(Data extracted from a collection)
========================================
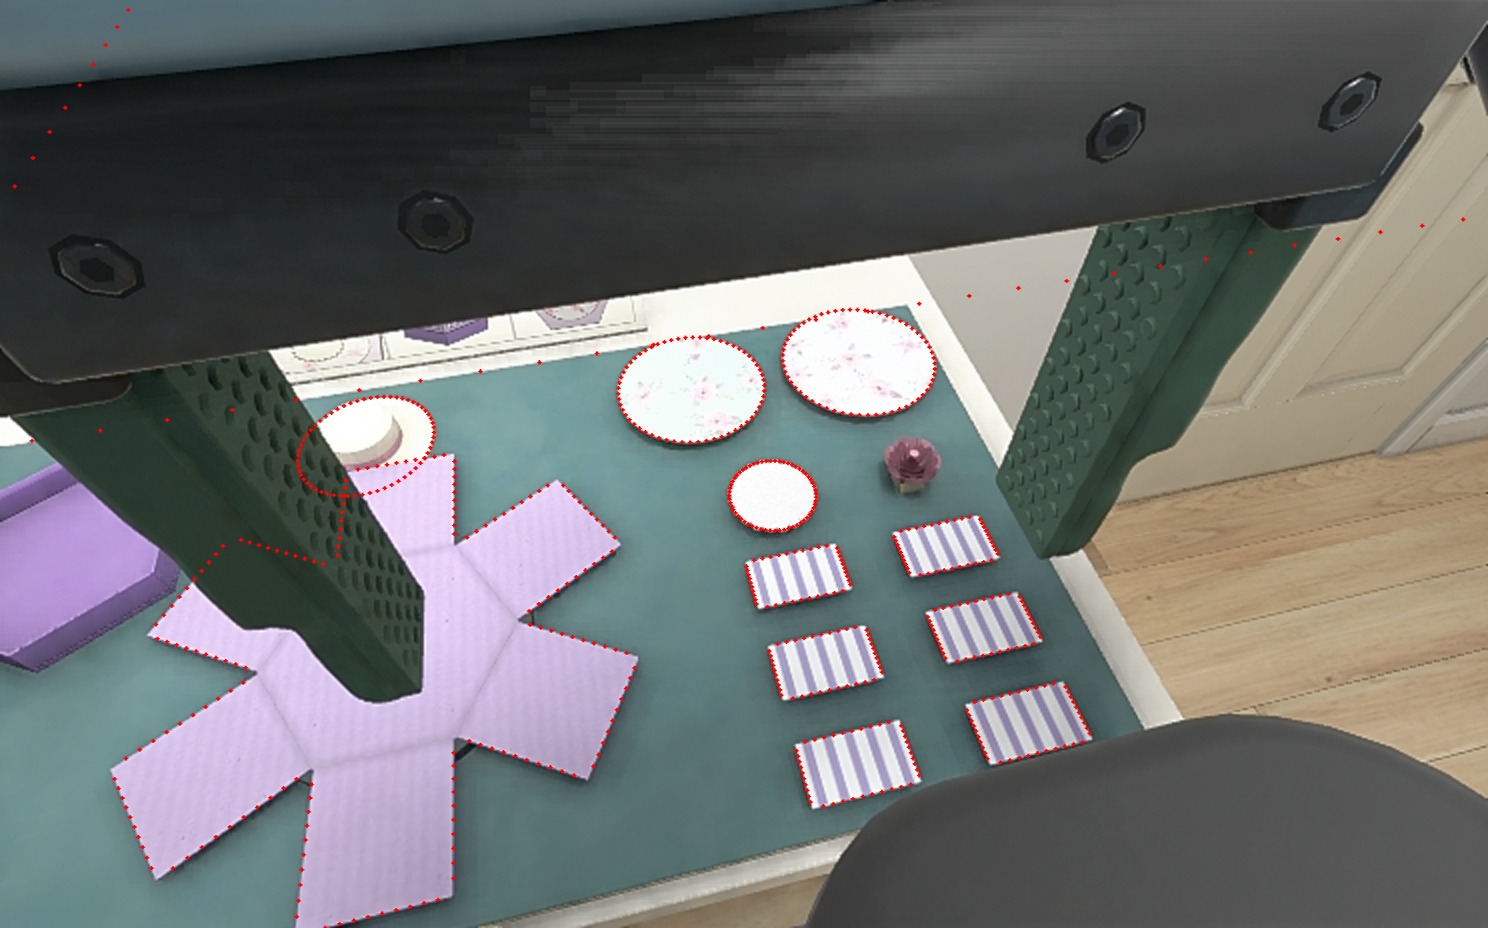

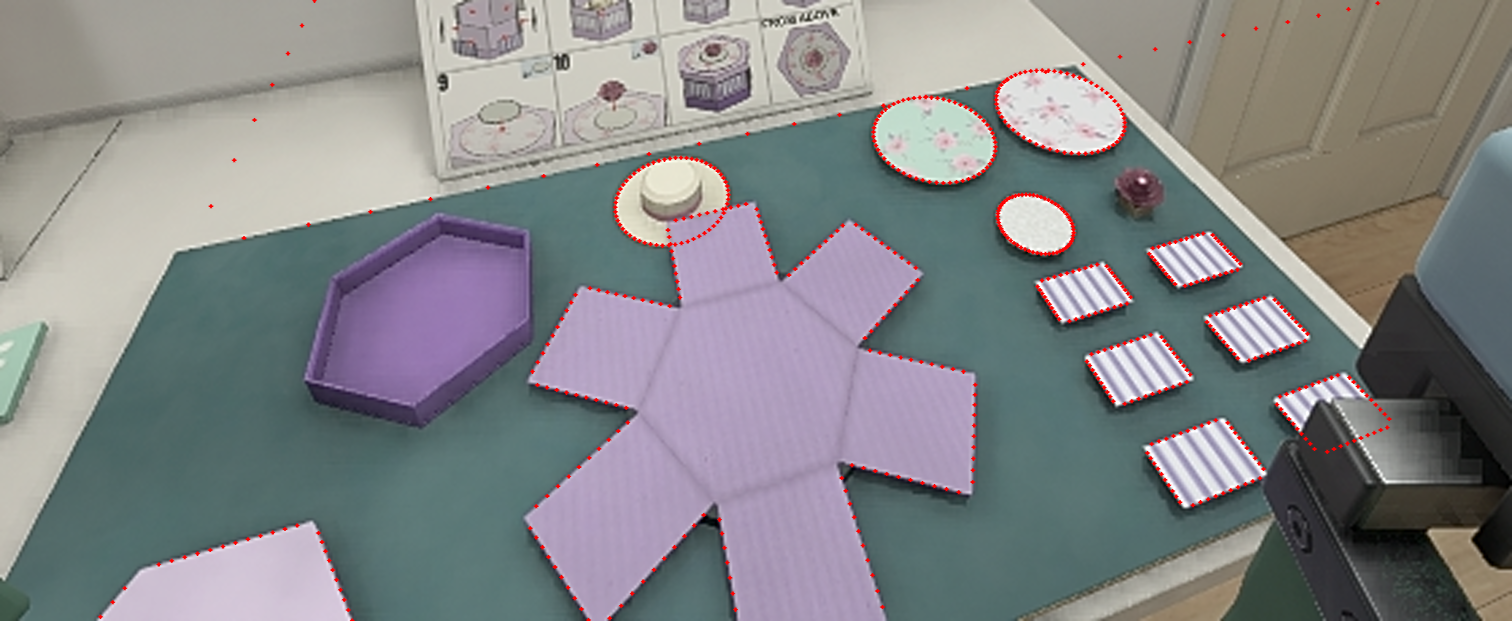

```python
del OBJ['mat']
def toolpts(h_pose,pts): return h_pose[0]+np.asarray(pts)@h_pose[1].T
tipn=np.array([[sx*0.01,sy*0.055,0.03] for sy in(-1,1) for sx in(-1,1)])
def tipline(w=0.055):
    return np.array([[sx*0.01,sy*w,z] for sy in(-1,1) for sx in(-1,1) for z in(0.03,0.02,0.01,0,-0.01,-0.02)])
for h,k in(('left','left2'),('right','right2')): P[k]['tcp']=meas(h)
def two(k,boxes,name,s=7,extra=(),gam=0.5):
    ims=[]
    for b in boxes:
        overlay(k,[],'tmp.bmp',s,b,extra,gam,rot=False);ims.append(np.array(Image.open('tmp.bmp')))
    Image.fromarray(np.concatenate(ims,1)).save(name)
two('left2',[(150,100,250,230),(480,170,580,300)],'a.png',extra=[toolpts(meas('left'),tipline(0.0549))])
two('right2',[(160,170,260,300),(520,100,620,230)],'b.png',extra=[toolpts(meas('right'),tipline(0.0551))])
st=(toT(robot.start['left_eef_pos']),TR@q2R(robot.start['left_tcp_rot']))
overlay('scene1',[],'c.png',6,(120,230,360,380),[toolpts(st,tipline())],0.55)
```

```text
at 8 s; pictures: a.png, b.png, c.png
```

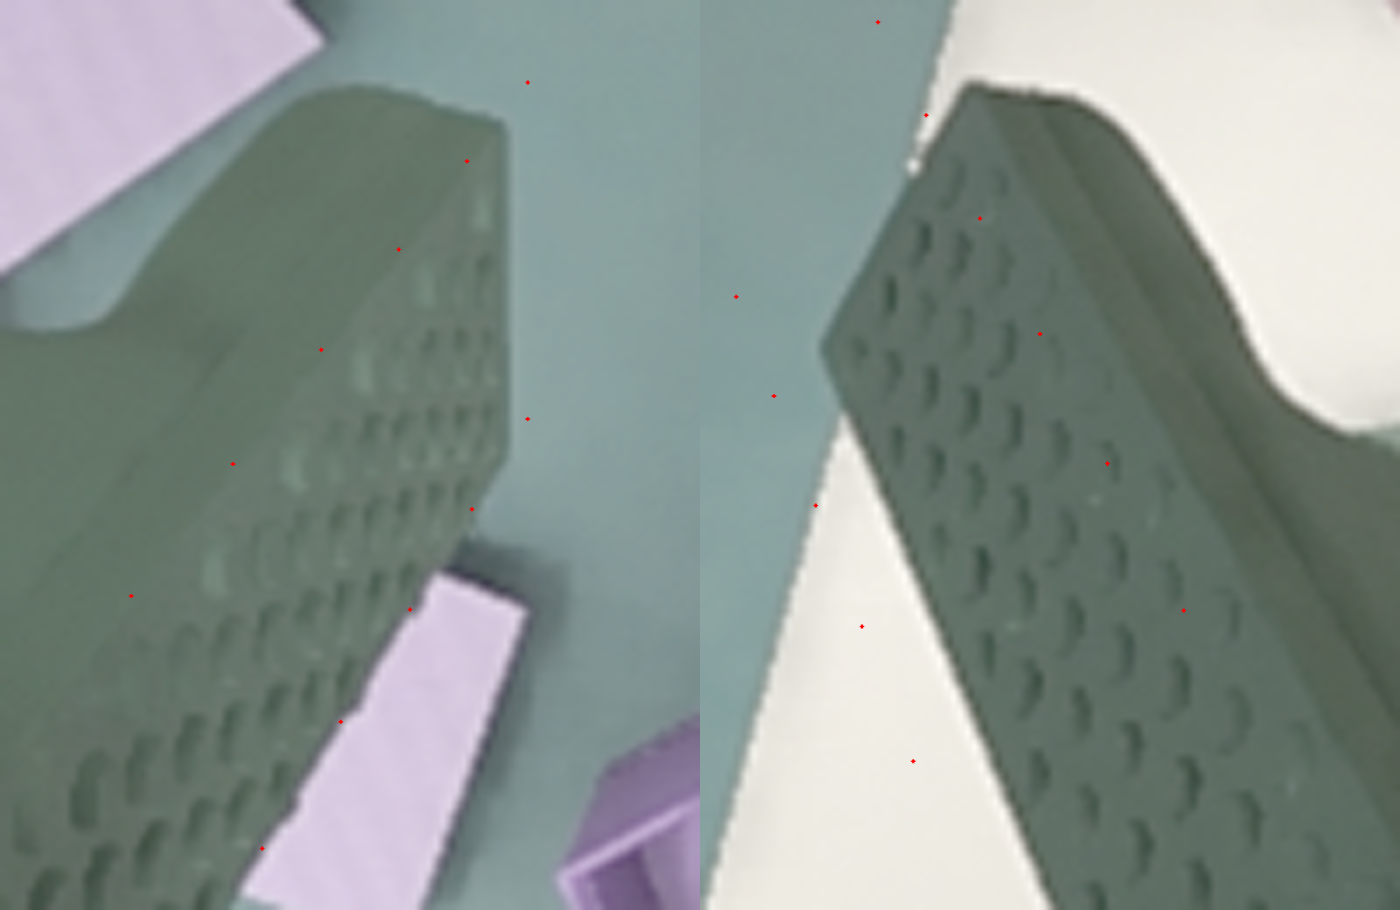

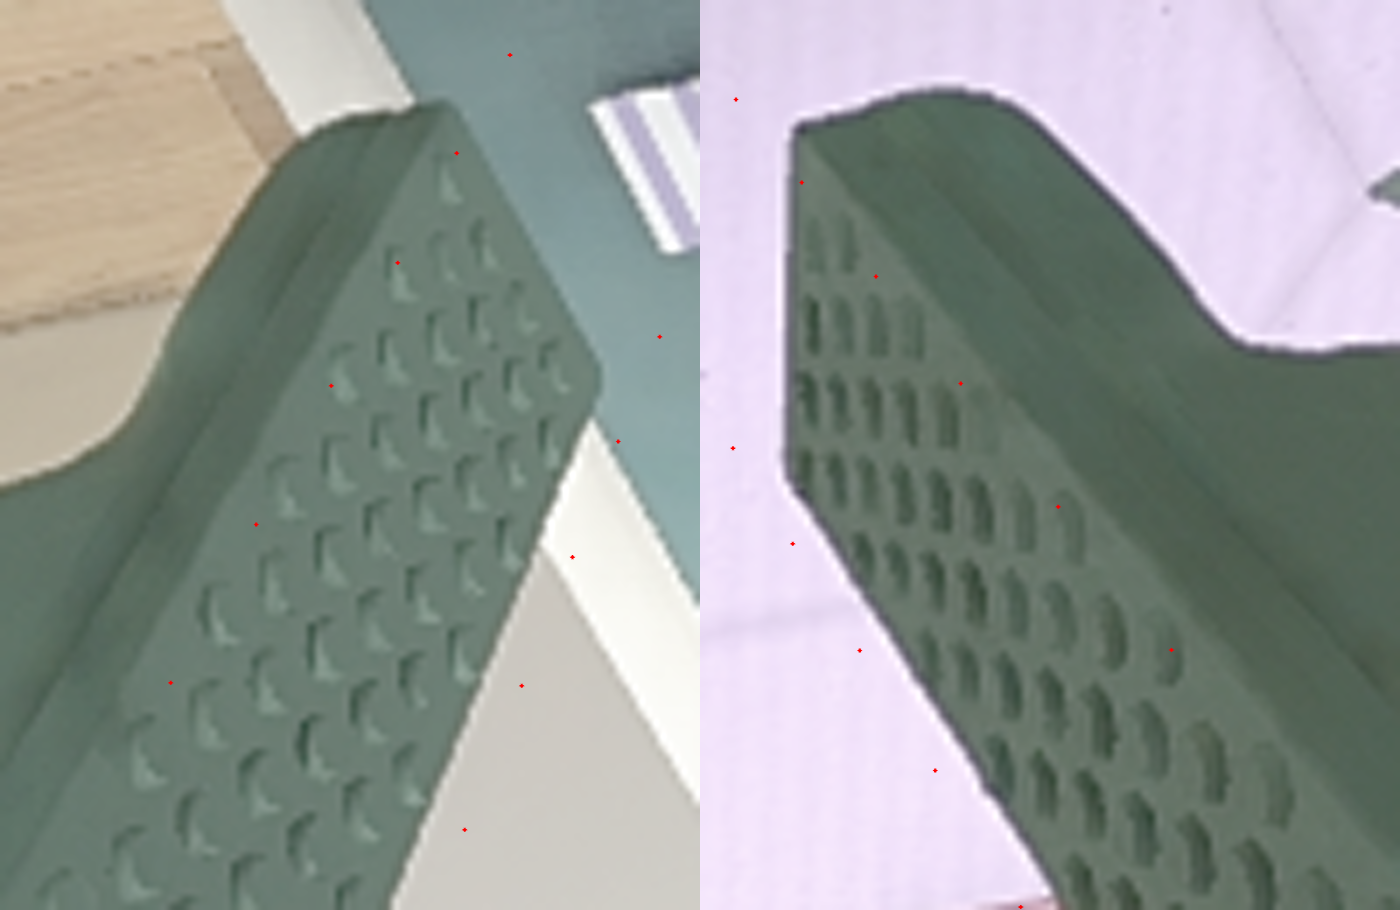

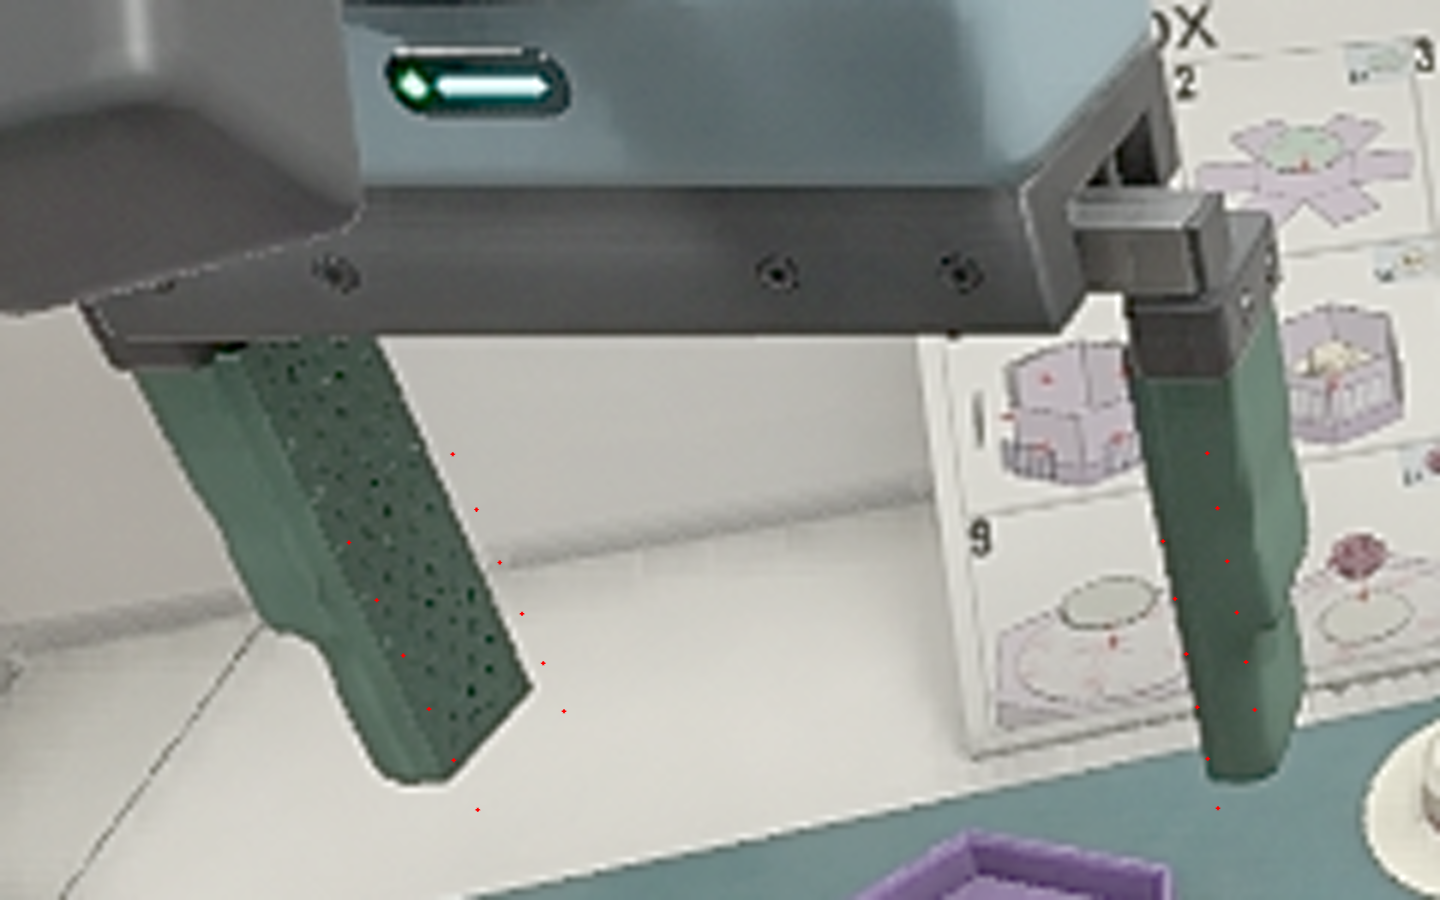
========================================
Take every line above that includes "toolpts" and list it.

def toolpts(h_pose,pts): return h_pose[0]+np.asarray(pts)@h_pose[1].T
two('left2',[(150,100,250,230),(480,170,580,300)],'a.png',extra=[toolpts(meas('left'),tipline(0.0549))])
two('right2',[(160,170,260,300),(520,100,620,230)],'b.png',extra=[toolpts(meas('right'),tipline(0.0551))])
overlay('scene1',[],'c.png',6,(120,230,360,380),[toolpts(st,tipline())],0.55)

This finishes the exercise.